Come difendersi da un attacco ransomware?
Pagare il riscatto è la soluzione più inefficace perché non è escluso che i criminali non rispettino la loro parte dell’accordo. Per la maggioranza delle aziende che hanno ceduto al ransomware, il risultato è stato quello di incappare in una doppia estorsione, con la minaccia di far trapelare nuovi dati sensibili in cambio di ulteriori riscatti.
Uno dei consigli più utili per proteggersi dagli attacchi informatici è quello di attenersi alle semplici regole della prevenzione, come:
- Non aprire allegati sospetti.
- Prestare attenzione alle email, anche se di mittenti conosciuti.
- Proteggere la rete con servizi antispam avanzati.
- Tenere aggiornati sistemi operativi e browser.
Ma questo è solo un primo passo. Come tutte le soluzioni reali, proteggersi dagli attacchi di ransomware necessita di tempo e cura. Al fine di costruire resilienza in ambito IT, è, infatti, importante:
- Effettuare backup regolari e conservarli off-line.
- Evitare di esporre i servizi di remote desktop alle reti pubbliche.
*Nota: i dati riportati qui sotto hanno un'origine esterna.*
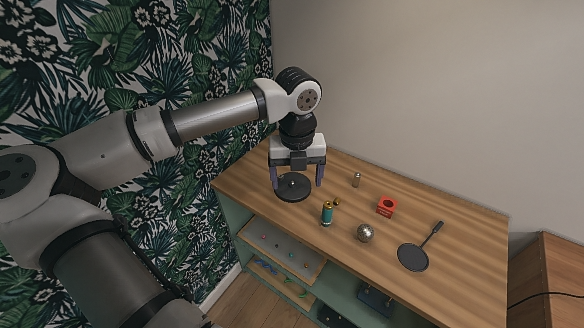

- Utilizzare password forti quando l’accesso alle reti pubbliche sia necessario.
- Installare le patch per le reti VPN commerciali in caso di remote working.
- Prestare attenzione al traffico in uscita.
- Concentrare la propria strategia di difesa sulla protezione dei dati verso internet.
- Utilizzare soluzioni di individuazione tempestiva degli attacchi.
- Far riferimento alle informazioni più avanzate in tema di sicurezza informatica.
In generale, è bene adottare un approccio proattivo rispetto alle minacce informatiche e concentrarsi sulla rapida capacità di ripristino dell’operatività in modo da essere più resilienti implementando solide misure di sicurezza, test di verifica sulla recuperabilità dei dati originali e dei backup.
Sebbene backup e ripristino siano fondamentali, questi elementi da soli non bastano: è qui che si incastrano i concetti di air-gapping e immutabilità, affinché anche le aziende inserite in ambiti più critici (finanziario, salute) possano garantire una pronta risposta in caso di attacchi ransomware.
Cosa si intende per immutabilità e air-gapping?
L’air-gapping impedisce l’accesso agli hacker ai dati sul tuo server da remoto. I backup con air-gap isolano fisicamente i tuoi dati tanto da renderne impossibile la contaminazione. Infatti, il sistema air-gapping archivia offline i dati per impostazione predefinita, creando una separazione che rende i backup inaccessibili da reti esterne.
Dall’altro lato, l’immutabilità è una caratteristica che nega l’alterazione e la rimozione dei backup in cloud, garantendone dunque l’integrità in genere per un periodo predefinito. Questo approccio è adottato da Veeam, leader nel campo delle soluzioni di backup e ripristino, che sfrutta storage immutabili integrati nel Cloud Connect.